News|Podcasts|April 17, 2026

ACT Brief: Master Protocol Design Considerations, Early Predictive Data Integration, and Real-World Evidence as Regulatory Standard

In today's ACT Brief, we explore biological and dosing considerations for basket trial designs, how human-relevant data earlier in development reduces late-stage failures, and FDA's shift toward single-trial approvals supported by real-world evidence.

This is the Applied Clinical Trials Brief—your fast track to the latest insights shaping clinical operations and drug development.

  • In part three of her video interview, Mwango Kashoki, MD, MPH, senior vice president and global head of regulatory strategy at Parexel, examined biological, dosing, and population-level considerations sponsors must get right from the start when using basket and master protocol designs.

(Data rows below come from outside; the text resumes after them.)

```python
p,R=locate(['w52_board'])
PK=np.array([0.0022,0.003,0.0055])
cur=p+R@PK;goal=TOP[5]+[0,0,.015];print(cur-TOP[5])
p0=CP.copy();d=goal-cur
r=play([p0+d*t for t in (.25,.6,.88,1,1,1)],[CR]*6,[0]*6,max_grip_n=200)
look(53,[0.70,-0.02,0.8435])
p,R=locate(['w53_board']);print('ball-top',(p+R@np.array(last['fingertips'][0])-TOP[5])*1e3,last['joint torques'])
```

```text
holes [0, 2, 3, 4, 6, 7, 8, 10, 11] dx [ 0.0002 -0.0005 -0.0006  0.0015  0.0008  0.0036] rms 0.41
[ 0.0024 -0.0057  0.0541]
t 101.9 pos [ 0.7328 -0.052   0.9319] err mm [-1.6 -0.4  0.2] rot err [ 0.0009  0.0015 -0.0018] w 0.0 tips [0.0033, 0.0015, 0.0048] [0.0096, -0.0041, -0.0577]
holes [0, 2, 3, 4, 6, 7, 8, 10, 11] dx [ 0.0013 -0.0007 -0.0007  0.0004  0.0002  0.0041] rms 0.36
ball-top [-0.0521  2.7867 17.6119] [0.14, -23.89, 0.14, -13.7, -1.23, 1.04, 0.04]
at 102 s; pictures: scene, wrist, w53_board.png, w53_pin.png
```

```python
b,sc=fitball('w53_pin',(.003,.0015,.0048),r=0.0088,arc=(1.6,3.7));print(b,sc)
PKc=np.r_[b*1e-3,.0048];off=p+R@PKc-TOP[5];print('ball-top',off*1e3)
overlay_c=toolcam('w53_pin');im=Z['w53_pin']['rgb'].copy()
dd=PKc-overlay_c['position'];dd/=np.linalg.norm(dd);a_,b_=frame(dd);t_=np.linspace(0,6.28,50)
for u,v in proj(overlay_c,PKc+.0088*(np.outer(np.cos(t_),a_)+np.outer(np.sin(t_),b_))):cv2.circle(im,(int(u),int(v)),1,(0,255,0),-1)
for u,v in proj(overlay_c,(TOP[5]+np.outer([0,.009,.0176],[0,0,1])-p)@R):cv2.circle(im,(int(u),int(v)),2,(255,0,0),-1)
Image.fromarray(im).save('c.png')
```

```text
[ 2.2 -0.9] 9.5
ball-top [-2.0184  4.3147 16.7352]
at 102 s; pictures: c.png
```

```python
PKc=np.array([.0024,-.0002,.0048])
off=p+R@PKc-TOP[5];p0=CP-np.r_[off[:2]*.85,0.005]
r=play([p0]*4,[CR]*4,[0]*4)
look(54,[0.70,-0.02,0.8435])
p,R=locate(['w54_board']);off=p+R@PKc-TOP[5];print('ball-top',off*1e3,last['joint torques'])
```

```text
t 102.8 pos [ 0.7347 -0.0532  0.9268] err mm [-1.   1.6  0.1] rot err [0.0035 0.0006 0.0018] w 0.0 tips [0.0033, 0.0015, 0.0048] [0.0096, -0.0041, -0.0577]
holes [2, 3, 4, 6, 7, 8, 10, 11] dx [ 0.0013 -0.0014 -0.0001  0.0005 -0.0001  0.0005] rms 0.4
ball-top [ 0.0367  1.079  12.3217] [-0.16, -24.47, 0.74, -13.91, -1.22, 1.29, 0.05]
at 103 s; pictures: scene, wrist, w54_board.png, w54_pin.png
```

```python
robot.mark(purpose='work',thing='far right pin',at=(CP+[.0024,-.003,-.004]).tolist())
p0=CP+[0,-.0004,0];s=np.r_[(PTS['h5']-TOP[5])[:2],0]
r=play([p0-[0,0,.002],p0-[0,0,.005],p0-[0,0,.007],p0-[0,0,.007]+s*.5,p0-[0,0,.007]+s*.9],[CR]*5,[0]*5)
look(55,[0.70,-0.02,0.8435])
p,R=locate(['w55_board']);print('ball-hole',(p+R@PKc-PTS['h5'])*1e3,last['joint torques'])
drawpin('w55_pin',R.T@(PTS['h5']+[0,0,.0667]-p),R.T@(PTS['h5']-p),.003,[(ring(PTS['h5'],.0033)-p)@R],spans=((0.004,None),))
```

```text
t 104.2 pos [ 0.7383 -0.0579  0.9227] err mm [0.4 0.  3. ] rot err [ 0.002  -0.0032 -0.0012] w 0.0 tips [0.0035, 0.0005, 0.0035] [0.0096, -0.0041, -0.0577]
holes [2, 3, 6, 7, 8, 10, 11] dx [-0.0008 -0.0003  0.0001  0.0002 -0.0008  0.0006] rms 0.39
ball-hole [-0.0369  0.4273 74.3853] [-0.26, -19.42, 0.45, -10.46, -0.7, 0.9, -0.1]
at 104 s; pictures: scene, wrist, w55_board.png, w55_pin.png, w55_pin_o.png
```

Success depends on thoughtful target selection, dose optimization across conditions, and realistic patient population assumptions before enrollment begins.
  • In a new Q&A, Jenna DiRito, PhD, COO and co-founder of Revalia Bio, discussed why traditional go/no-go models are breaking down and how human-relevant data generated earlier in development reduces uncertainty. Teams are answering questions about mechanism, safety, and biodistribution in human systems before clinical trials rather than waiting for late-stage failures to expose gaps.
  • In a new contributed article from Pharmaceutical Executive, FDA's shift toward single-trial approvals supported by real-world evidence represents recognition that AI analytics can now convert fragmented RWD into regulatory-grade evidence. The transition requires building organizational capabilities to unify disparate data sources and apply rigorous study design before approvals, moving RWD integration from late-stage consideration to foundational development planning.